Is the function defined by
$f(x)=\left\{\begin{array}{l}x+5, \text { if } x \leq 1 \\ x-5, \text { if } x>1\end{array}\right.$
a continuous function?
The given function is $f(x)=\left\{\begin{array}{l}x+5, \text { if } x \leq 1 \\ x-5, \text { if } x>1\end{array}\right.$
The given function f is defined at all the points of the real line.
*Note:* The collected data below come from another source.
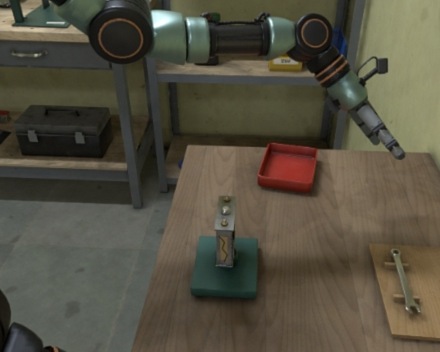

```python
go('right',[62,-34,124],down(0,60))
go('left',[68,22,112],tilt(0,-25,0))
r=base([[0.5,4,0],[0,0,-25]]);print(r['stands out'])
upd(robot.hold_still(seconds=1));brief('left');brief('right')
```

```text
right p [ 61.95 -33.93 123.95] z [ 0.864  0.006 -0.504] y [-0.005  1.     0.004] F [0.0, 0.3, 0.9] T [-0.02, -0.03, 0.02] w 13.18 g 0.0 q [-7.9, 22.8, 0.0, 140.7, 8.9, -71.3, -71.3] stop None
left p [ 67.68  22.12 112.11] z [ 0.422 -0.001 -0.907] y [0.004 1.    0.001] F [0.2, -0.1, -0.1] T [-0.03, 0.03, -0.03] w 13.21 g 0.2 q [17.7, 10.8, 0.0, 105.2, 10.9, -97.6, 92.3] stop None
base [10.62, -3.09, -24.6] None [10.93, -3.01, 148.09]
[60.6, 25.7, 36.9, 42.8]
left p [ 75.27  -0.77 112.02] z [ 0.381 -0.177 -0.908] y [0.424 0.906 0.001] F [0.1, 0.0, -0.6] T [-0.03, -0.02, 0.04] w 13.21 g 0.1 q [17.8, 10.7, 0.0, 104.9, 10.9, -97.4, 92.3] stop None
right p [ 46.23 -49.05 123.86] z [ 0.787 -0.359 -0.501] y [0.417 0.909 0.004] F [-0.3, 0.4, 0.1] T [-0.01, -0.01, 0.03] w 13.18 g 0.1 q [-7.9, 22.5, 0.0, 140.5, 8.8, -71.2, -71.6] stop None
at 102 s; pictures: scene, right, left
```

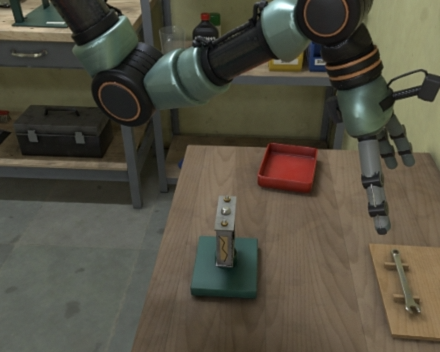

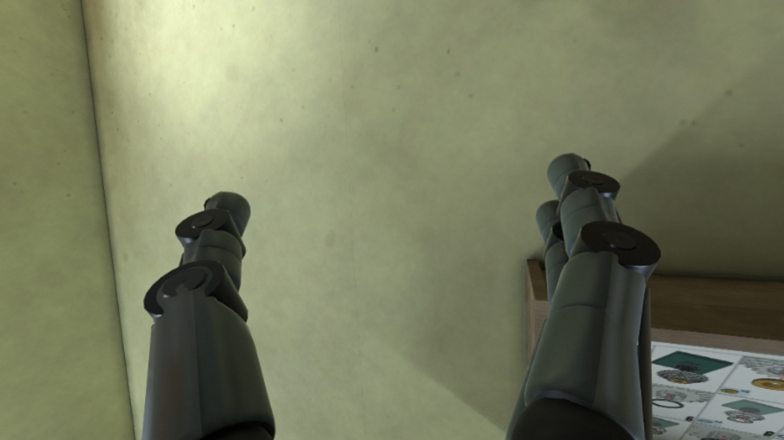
Let c be a point on the real line.
Case I:
If $c<1$, then $f(c)=c+5$ and $\lim _{x \rightarrow c} f(x)=\lim _{x \rightarrow c}(x+5)=c+5$
$\therefore \lim _{x \rightarrow c} f(x)=f(c)$
Therefore, f is continuous at all points x, such that x < 1
Case II:
If $c=1$, then $f(1)=1+5=6$
The left hand limit of f at x = 1 is,
$\lim _{x \rightarrow 1^{-}} f(x)=\lim _{x \rightarrow 1^{-}}(x+5)=1+5=6$
The right hand limit of f at x = 1 is,
$\lim _{x \rightarrow 1^{+}} f(x)=\lim _{x \rightarrow 1^{\prime}}(x-5)=1-5=-4$
It is observed that the left and right hand limit of f at x = 1 do not coincide.
Therefore, f is not continuous at x = 1
Case III:
If $c>1$, then $f(c)=c-5$ and $\lim _{x \rightarrow c} f(x)=\lim _{x \rightarrow c}(x-5)=c-5$
$\therefore \lim _{x \rightarrow c} f(x)=f(c)$
Therefore, $f$ is continuous at all points $x$, such that $x>1$
Thus, from the above observation, it can be concluded that x = 1 is the only point of discontinuity of f.